L'Argentina del dittatore Perón costituiva la mèta finale della fuga dei criminali croati organizzata dal Vaticano. In una lettera del 31 agosto 1946 del vescovo Hudal a Perón si chiedeva di consentire l'ingresso in Argentina a "5 mila combattenti anticomunisti". In un altro documento, anch'esso reperito da Goñi, il futuro papa Montini esprimeva all'ambasciatore argentino presso la Santa Sede (giugno 1946) l'interesse di Pio XII all'emigrazione "non solo di italiani".

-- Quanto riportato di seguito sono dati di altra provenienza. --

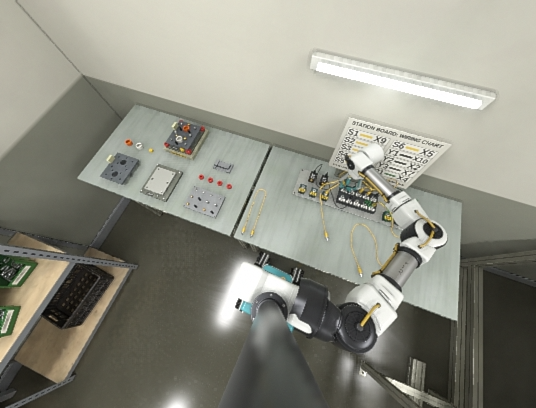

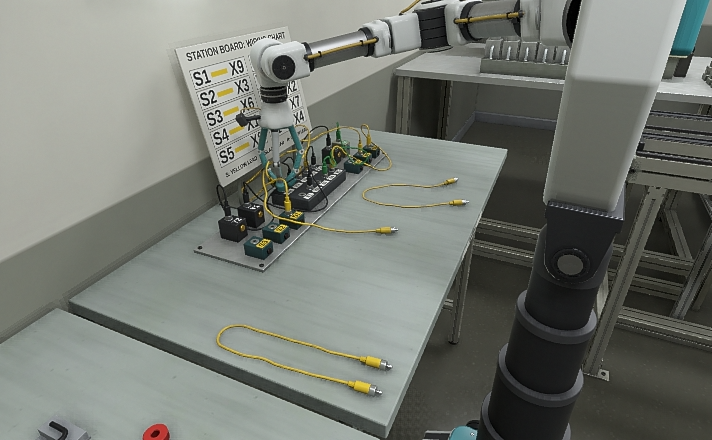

La via di fuga verso il compiacente regime argentino passava quindi per Roma. E in particolare dal monastero croato di San Gerolamo, sito in via Tomacelli 132. Qui il boia Pavelic e i suoi ustascia, in attesa di involarsi per il Sud America, furono accolti e nascosti da Draganovic, che custodiva anche il tesoro trafugato dalla Jugoslavia, poi riciclato dalla Banca vaticana. Ecco che cosa ne diceva allora un rapporto dei servizi segreti americani: "Oggi, agli occhi del Vaticano, Pavelic è un cattolico militante, un uomo che ha sbagliato, ma che ha sbagliato lottando per il cattolicesimo. È per questo motivo che il soggetto gode ora della protezione del Vaticano".

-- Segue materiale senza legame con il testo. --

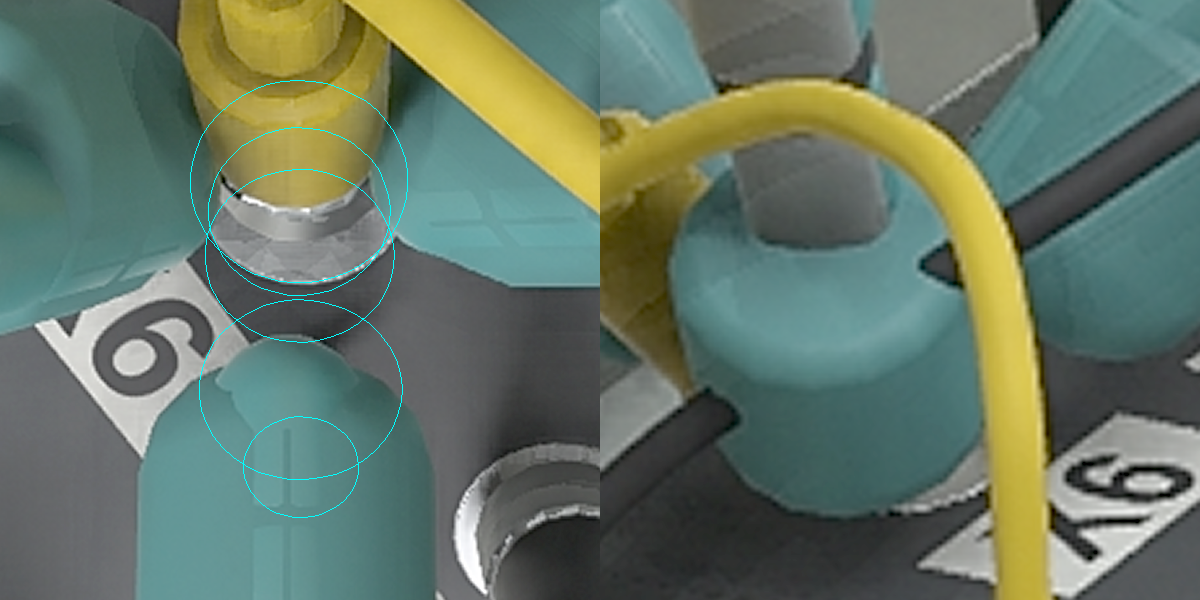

L'agente Usa Gowen aveva avuto appunto il compito di scoprire il covo romano di Pavelic e di arrestarlo, ed era sul punto di farlo quando arrivò dall'alto il contrordine. Poco dopo Pavelic fu fatto scappare in Argentina. Ai giudici di San Francisco Gowen ha dichiarato di aver indagato personalmente su Draganovic, e che questi gli disse che informava monsignor Montini. Secondo l'agente, anzi, Montini venne a sapere dal capo dell'Oss a Roma (la futura Cia), James Angleton, delle sue indagini su Pavelic, e il futuro Paolo VI protestò con le autorità americane per la perquisizione di Gowen nel monastero di San Girolamo, accusandolo di aver violato la sovranità territoriale del Vaticano.
Da qui, si intuisce, l'ordine di mollare tutto che l'agente si sentì arrivare dai suoi superiori.